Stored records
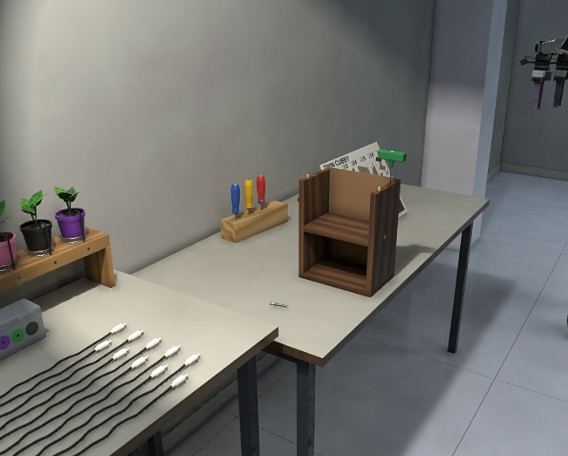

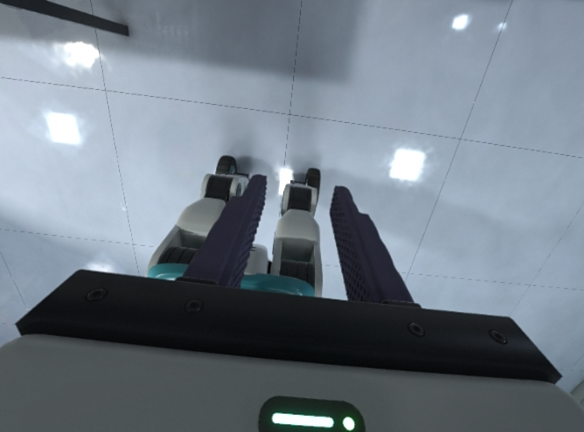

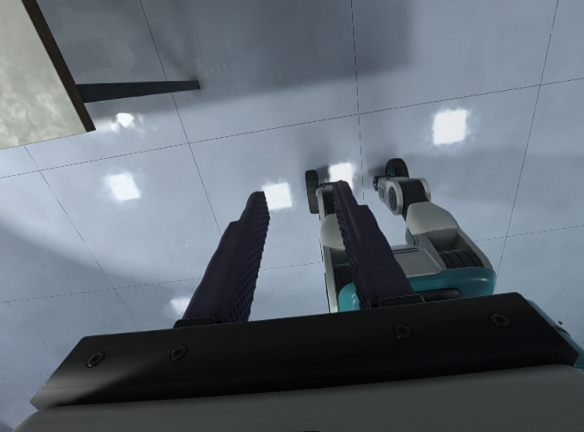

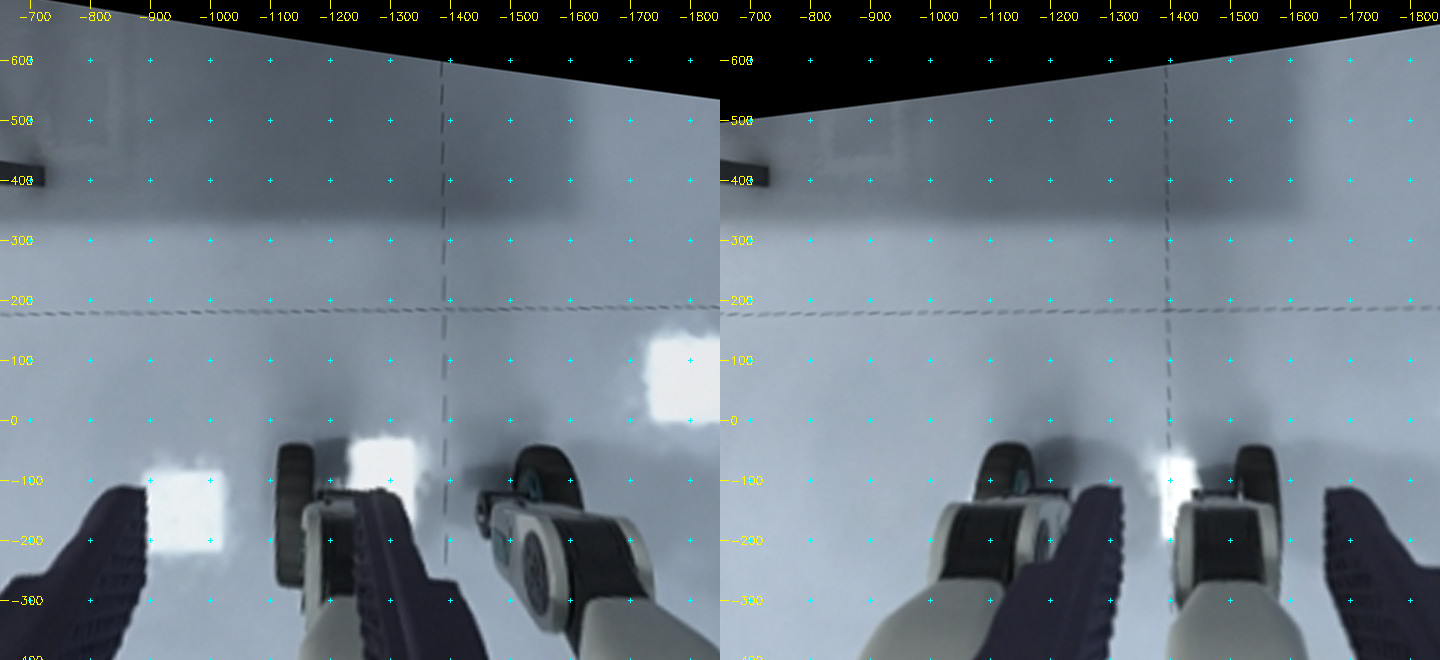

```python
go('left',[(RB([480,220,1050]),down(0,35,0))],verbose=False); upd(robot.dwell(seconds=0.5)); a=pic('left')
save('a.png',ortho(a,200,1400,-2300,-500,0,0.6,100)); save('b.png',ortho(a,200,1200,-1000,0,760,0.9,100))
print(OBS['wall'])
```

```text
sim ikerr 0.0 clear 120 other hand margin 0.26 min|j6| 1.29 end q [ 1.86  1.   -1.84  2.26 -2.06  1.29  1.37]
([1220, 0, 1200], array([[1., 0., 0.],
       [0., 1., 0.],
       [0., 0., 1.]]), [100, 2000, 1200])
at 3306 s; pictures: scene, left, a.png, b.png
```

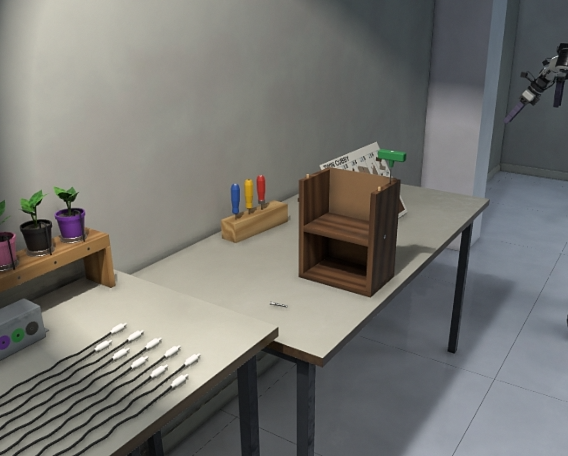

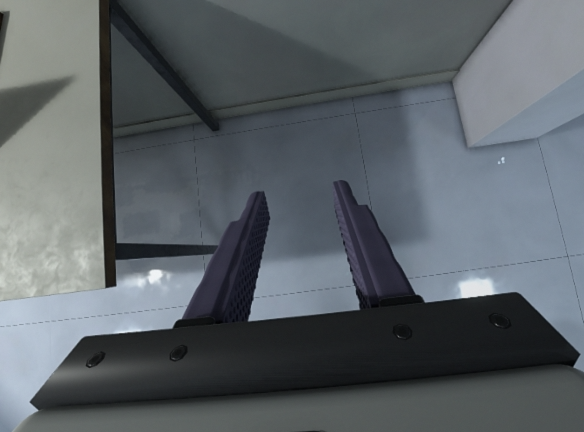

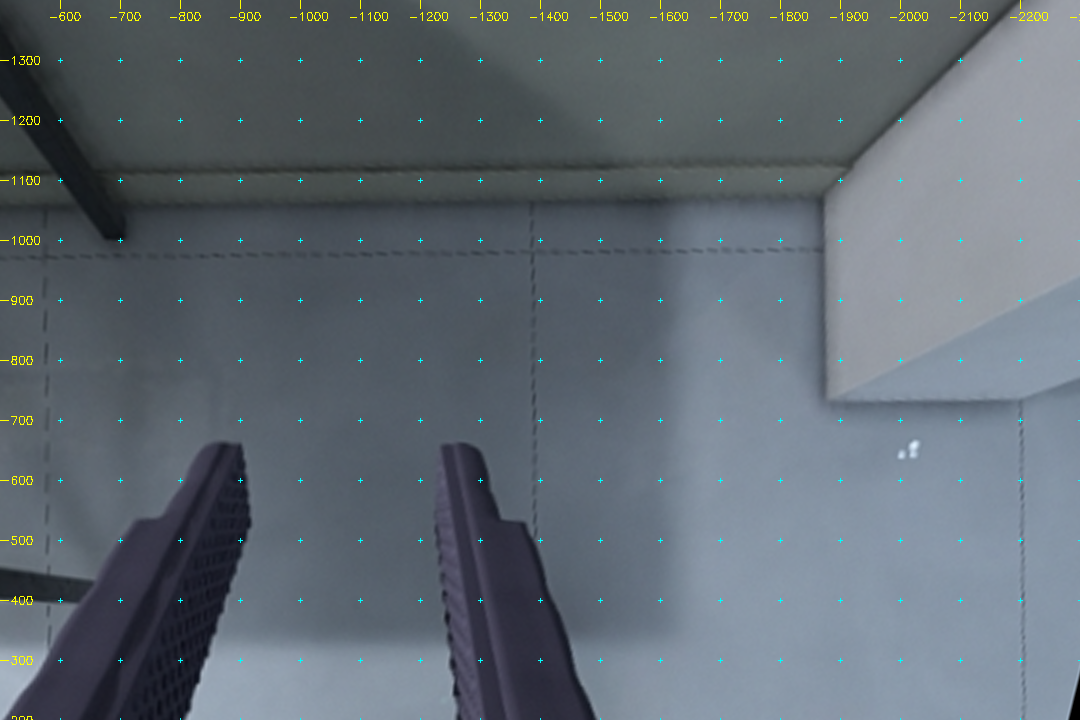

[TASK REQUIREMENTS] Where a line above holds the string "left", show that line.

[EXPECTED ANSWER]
go('left',[(RB([480,220,1050]),down(0,35,0))],verbose=False); upd(robot.dwell(seconds=0.5)); a=pic('left')
at 3306 s; pictures: scene, left, a.png, b.png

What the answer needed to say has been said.